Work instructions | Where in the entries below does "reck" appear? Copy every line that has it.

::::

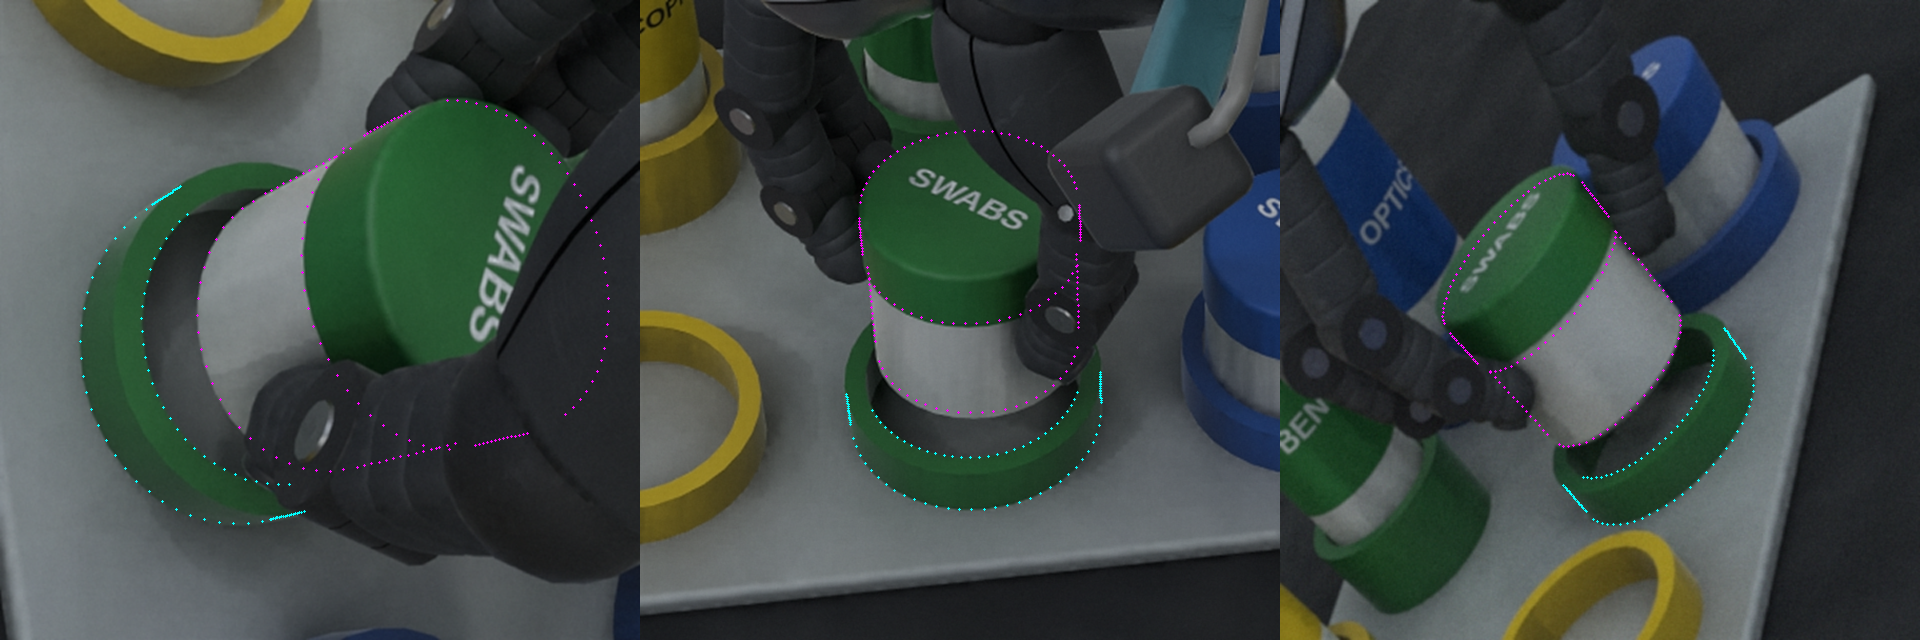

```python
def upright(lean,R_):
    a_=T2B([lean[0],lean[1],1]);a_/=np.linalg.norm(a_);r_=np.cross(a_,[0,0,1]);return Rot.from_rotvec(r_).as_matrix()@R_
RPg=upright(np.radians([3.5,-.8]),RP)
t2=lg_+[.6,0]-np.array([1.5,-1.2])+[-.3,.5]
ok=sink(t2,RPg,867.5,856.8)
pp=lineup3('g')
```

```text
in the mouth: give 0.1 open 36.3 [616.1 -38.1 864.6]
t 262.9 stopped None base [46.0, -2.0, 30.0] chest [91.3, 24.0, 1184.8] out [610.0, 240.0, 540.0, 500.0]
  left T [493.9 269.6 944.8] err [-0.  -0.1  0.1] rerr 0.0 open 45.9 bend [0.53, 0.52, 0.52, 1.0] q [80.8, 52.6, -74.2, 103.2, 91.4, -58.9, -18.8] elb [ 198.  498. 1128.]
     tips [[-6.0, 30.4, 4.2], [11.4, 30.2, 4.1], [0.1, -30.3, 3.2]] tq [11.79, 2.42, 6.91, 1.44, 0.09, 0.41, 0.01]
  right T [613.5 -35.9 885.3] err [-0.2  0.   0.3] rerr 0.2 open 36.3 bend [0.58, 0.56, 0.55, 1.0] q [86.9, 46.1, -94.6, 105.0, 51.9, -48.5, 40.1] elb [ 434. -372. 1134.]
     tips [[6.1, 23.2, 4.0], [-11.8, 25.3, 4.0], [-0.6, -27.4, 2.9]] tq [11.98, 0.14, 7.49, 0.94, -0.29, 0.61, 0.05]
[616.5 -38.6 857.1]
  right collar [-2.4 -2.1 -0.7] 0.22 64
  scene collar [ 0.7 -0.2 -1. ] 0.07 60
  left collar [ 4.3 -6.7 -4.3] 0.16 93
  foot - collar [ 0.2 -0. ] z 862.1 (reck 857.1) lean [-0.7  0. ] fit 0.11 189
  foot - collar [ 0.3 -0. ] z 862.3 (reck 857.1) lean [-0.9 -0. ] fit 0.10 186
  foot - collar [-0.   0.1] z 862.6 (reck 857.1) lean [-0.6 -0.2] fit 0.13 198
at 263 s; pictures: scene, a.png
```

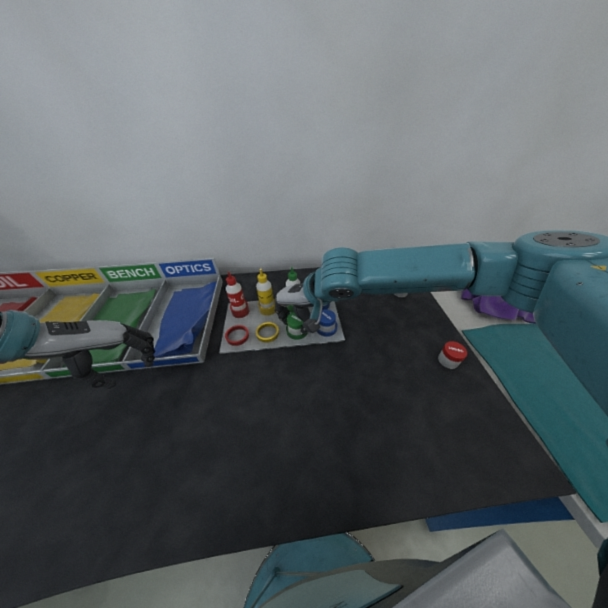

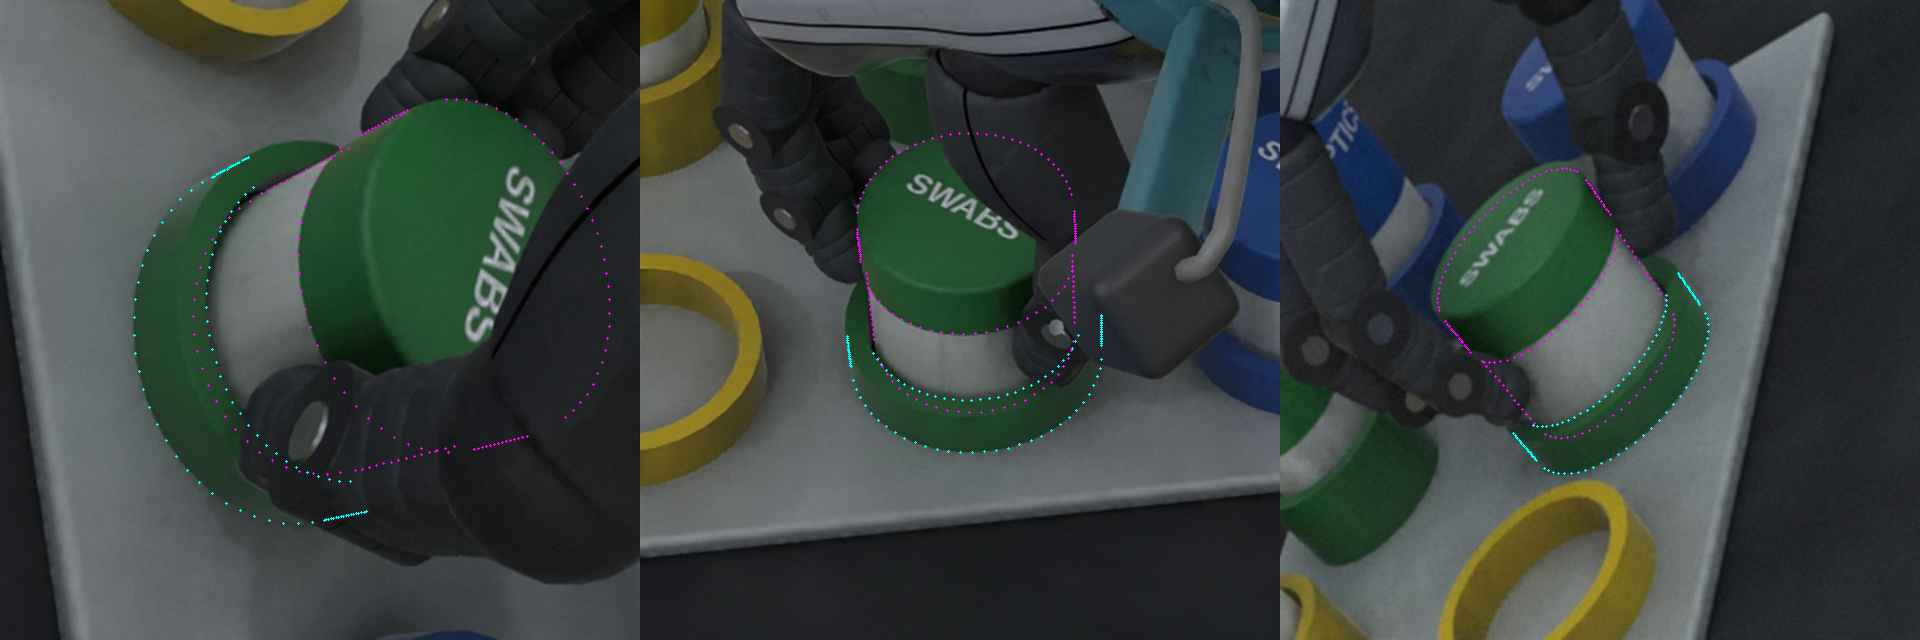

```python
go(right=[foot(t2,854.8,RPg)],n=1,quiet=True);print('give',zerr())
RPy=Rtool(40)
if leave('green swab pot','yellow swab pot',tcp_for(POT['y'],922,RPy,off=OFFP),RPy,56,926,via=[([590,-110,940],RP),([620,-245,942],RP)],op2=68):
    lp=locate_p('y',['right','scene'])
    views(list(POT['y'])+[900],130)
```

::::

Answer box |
  foot - collar [ 0.2 -0. ] z 862.1 (reck 857.1) lean [-0.7  0. ] fit 0.11 189
  foot - collar [ 0.3 -0. ] z 862.3 (reck 857.1) lean [-0.9 -0. ] fit 0.10 186
  foot - collar [-0.   0.1] z 862.6 (reck 857.1) lean [-0.6 -0.2] fit 0.13 198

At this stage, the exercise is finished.